Ocular Therapeutix (NASDAQ:OCUL) is down 20.5% at 12:55 p.m. EDT after receiving a complete response letter (CRL) from the Food and Drug Administration (FDA) for its eye-pain treatment Dextenza.
A CRL is the FDA's euphemism for a rejection of a marketing application. It lays out what Ocular Therapeutix has to do to get Dextenza approved. Eventually. Hopefully.
This is the second CRL for Dextenza, after all. The first one, received about a year ago, had to do with "deficiencies in manufacturing process and controls" that were identified during an inspection of the company's manufacturing facility. Not much has changed, since the company's newest press release cites "deficiencies in manufacturing processes and analytical testing related to manufacture of drug product" as the reason for the CRL.
A reinspection of the facility in May cleared up the issues identified in the first inspection, according to management, but it was done by a different FDA inspector who found additional issues. Ocular Therapeutix responded within 15 days and followed up with a close-out response on Monday, which included a request to change manufacturing equipment. In that response, the company requested an extension of the review of its marketing application since the FDA was scheduled to make a decision by next Wednesday. Unfortunately, the FDA didn't bother looking at the close-out response and issued the CRL.

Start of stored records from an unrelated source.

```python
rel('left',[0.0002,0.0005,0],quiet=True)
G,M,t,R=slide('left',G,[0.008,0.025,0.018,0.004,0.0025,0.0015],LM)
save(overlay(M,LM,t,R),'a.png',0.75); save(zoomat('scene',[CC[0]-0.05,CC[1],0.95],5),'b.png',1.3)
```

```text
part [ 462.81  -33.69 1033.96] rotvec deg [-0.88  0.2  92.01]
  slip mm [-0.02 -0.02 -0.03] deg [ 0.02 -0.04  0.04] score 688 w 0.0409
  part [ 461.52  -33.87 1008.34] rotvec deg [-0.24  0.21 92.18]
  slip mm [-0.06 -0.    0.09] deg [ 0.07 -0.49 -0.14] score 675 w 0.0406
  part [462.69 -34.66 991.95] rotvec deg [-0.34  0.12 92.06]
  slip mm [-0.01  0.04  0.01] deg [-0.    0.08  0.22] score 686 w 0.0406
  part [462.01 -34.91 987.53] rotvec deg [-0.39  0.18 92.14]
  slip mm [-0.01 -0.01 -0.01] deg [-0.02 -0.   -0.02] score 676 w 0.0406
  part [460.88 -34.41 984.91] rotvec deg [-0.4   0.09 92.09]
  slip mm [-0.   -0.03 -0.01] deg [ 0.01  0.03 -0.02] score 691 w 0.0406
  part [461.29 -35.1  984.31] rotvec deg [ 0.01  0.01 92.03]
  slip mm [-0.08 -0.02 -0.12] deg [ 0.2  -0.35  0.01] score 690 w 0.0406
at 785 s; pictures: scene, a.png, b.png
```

Not getting an extension could cost Ocular Therapeutics a few months because the FDA gets more time to review most CRL responses than it gets for an extension. Of course, those are only goals set by the agency, and it can give a response early, or even go past the goal. As a result, the difference may not cost Ocular Therapeutix any more time than it takes for it to format the follow-up response into a CRL response.

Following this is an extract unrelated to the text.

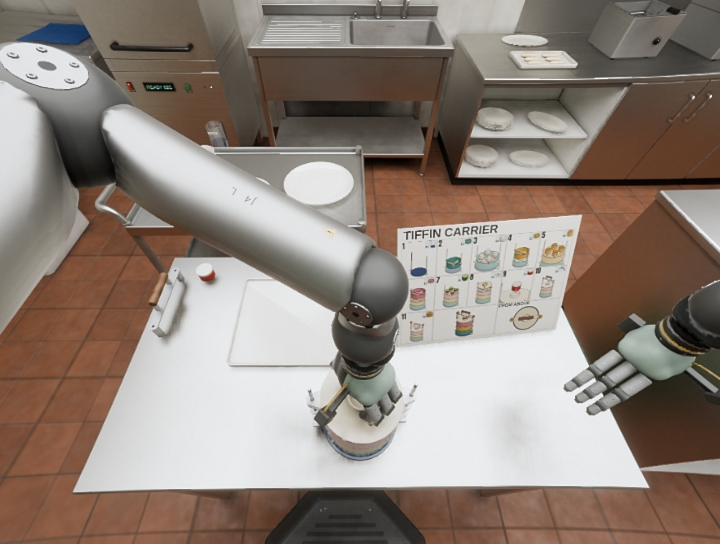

Of course, that assumes Ocular Theapeutix can fix the issues on its third attempt. As I previously pointed out, manufacturing is a black box for investors, and unfortunately, the company hasn't shone any light inside. We don't know if its response will satisfy the FDA, or if the agency will want another inspection, and whether that might identify even more issues. Shares are on sale today, but for good reason.